Hello,
I am trying to develop a code that find the maximum value in a range of 1800 rows and subsequently condenses the data down to that one row, and then move on to the next 1800 and do the same.
Overall I have about 30 data sets, each of which has over 10 million rows, so am trying to use PROC SQL or PROC EXPAND as opposed to data step processing.
For example:
Proc expand factor (1:1800);
convert z=a / transformout ( max ) ;
run;
Can someone provide some help? Using SAS EG 9.4
Thanks!
- jkurka
A data step is going to take too long to process this over 10 million rows and at least 30 datasets won't it? The output variable will be matched to a time variable then plotted.
Datastep is likely to be faster than SQL. However looking at your response, even taking the max of 1800 records is still going to give you 16666.xy points to plot, do you think its a good idea/even possible to plot that amount of data out to a graph? What is this data, can you subdivide it into smaller groupings, subject level, visit level, test or something? Why the 1800 records for instance? why the max, if that is the case can you not means your data by the subgroups and plot the result from that?
This data is a person's movement. Movement is collected 30x per second and it's typical to compress that data into 1-min epochs (hence the 1800 = 30x/sec * 60 sec) and using the peak (maximum) value of that 1-min epoch. The 7 days worth of data per person results in over 10 million rows. I have the syntax prepared, and they are typically segemented into multiple graphs, each with only 48 hours worth of data.
Ok, well I assume some things with your data, but if it just blocking out into time segments what about:
/* Create some test data */ data have; call streaminit(123); do pt=1 to 2; do time="01JAN2015T00:00"dt to "05JAN2015T00:00"dt; do i=1 to 30; res=rand('normal'); output; end; end; end; format time datetime.; run; data want (drop=end_time res i); set have; retain max_res end_time; by pt; if first.pt then do; max_res=0; end_time=time+"00:01"t; end; if res > max_res then max_res=res; if time = end_time or last.pt then do; output; end_time=time+"00:01"t; end; run;
This gets the max value per 1 minute blocks,
I would agree with @LinusH here, sounds like datastep would be the best way to go. You may also do it in a couple of steps such like:
data want; set have; group=floor(_n_/1600); run; proc sort data=want; by group descending value; run; data want; set want; by group; if first.group; run;
However, what if there is more than one row with the same value?
@RW9 wrote:
I would agree with @LinusH here, sounds like datastep would be the best way to go. You may also do it in a couple of steps such like:
data want; set have; group=floor(_n_/1600); run; proc sort data=want; by group descending value; run; data want; set want; by group; if first.group; run;However, what if there is more than one row with the same value?
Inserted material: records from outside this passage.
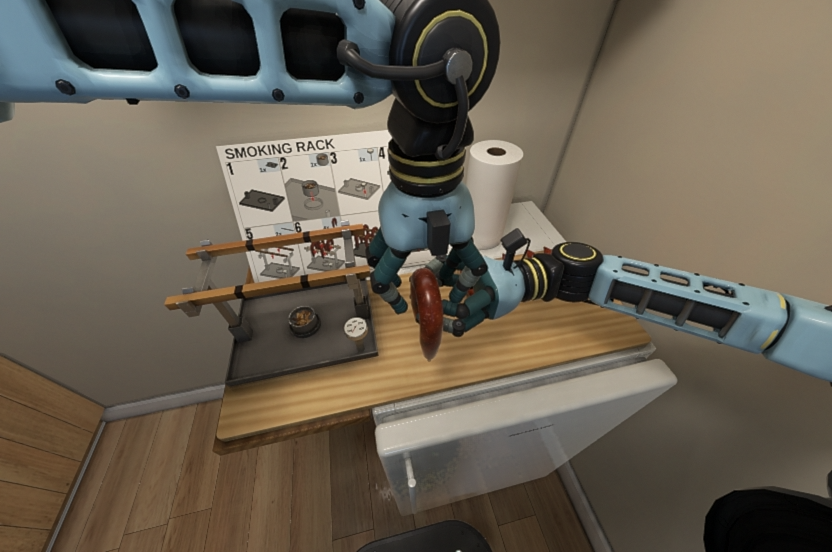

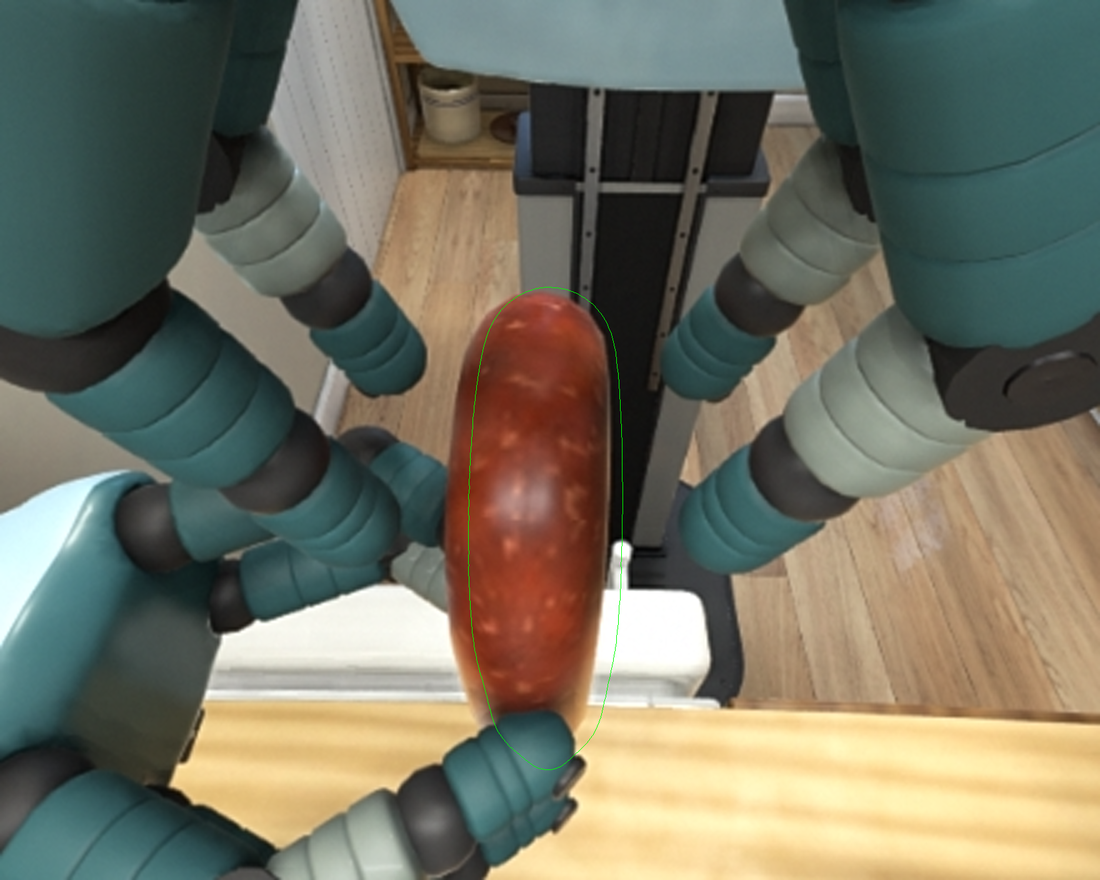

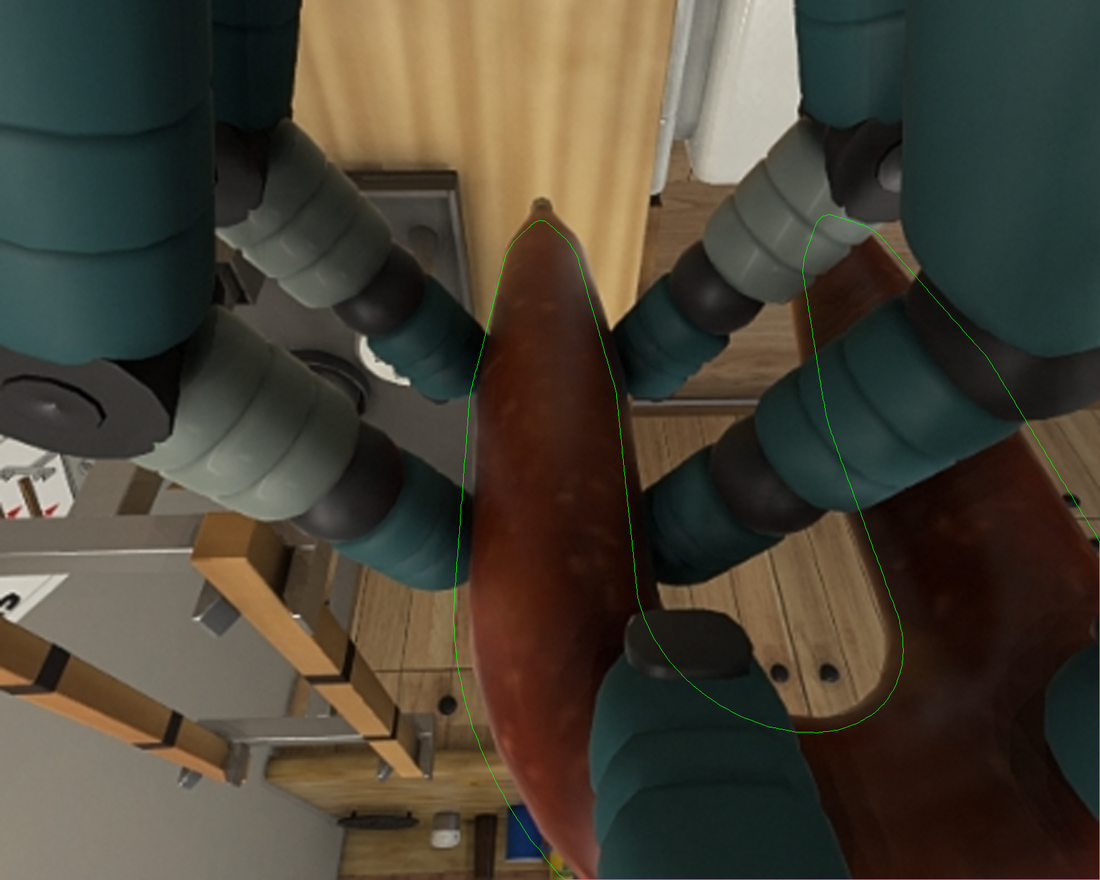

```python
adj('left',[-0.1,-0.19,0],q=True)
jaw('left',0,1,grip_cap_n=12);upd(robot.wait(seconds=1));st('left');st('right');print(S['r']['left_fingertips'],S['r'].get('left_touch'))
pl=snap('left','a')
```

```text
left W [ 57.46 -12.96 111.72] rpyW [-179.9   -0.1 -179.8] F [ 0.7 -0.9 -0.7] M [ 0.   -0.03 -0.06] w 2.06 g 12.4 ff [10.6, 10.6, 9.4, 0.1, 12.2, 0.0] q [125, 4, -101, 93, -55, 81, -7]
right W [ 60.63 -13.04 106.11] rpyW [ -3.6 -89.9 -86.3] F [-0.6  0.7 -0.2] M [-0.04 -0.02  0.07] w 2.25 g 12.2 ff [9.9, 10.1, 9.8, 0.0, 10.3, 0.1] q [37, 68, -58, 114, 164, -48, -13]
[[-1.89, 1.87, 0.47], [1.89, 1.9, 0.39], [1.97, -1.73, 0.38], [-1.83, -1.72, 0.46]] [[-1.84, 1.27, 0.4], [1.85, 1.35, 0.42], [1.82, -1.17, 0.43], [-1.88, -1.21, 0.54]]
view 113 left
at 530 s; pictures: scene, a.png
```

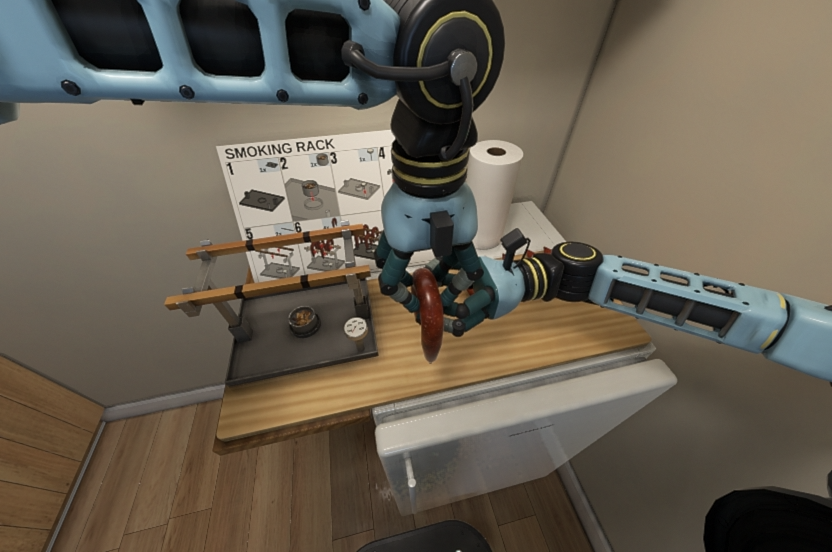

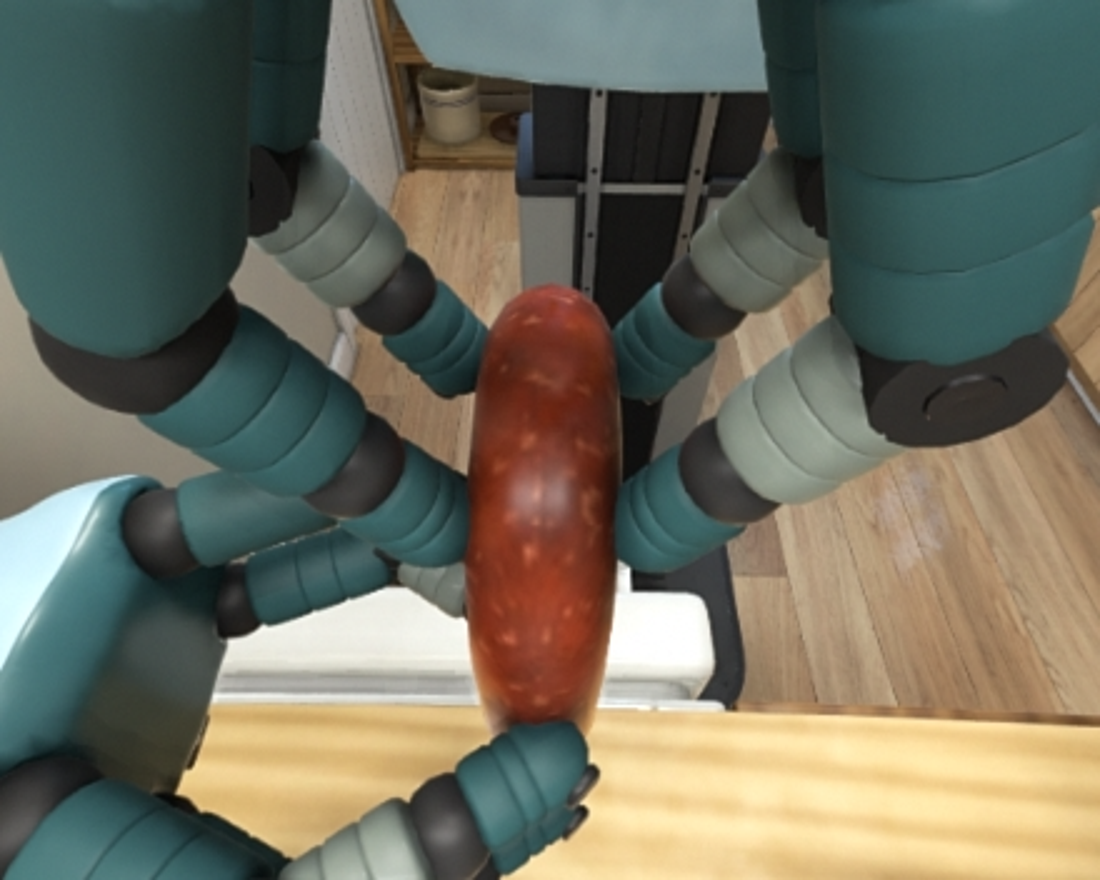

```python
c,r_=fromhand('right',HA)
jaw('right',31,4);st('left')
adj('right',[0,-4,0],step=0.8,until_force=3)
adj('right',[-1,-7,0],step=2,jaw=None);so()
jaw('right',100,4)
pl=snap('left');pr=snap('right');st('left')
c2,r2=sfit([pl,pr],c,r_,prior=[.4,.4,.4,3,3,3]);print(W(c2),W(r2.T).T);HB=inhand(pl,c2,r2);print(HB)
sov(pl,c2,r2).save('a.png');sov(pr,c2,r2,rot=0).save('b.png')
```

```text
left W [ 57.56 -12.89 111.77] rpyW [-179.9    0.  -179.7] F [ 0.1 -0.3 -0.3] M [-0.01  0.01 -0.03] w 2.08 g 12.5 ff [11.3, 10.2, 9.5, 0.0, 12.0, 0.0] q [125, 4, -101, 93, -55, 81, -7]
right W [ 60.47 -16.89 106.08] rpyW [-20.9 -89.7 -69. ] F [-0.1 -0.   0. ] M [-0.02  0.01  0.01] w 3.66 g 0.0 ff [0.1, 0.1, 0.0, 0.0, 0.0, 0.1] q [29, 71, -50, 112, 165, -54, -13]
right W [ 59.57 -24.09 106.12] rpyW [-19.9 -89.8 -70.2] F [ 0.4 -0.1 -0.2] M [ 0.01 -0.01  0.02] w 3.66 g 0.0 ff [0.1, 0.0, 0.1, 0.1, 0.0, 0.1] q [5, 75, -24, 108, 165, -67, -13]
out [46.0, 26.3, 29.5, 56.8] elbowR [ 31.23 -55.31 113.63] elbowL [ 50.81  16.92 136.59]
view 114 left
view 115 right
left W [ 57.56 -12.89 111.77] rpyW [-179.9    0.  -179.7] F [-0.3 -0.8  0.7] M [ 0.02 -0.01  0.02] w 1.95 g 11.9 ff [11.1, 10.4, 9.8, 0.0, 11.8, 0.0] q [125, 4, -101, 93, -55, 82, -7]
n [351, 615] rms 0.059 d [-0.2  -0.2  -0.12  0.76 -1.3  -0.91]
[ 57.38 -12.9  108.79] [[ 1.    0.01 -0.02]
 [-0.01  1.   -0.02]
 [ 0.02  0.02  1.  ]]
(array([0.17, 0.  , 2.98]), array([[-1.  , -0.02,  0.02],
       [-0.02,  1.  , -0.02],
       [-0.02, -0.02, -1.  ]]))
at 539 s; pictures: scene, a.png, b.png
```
You don't take into account the 10 million rows, you are suggesting a lot of reading and writing.
This question has been asked twice with the second asking mentioning the desire to have the observation number.
Yes I posted under another different subsection of the SAS community. This is an example of what I'd like to do, but as data_null__ wrote, I need the max of 1800 rows for over 10 million rows per dataset, with at least 30 datasets. I don't need the observation number itself. If I could get by with processing every k rows that would be great!
rows var
1 0
2 2
3 4
4 1
5 4
6 2
7 0
8 5
9 1
I would like my output to show:
row var
1 4 --> max of first set of 3
4 4 --> max of next set of 3
7 5 --> max of next set 3
How are the 30 data sets to be processed? Separately, as one?. Did you see my reply to your duplicate question?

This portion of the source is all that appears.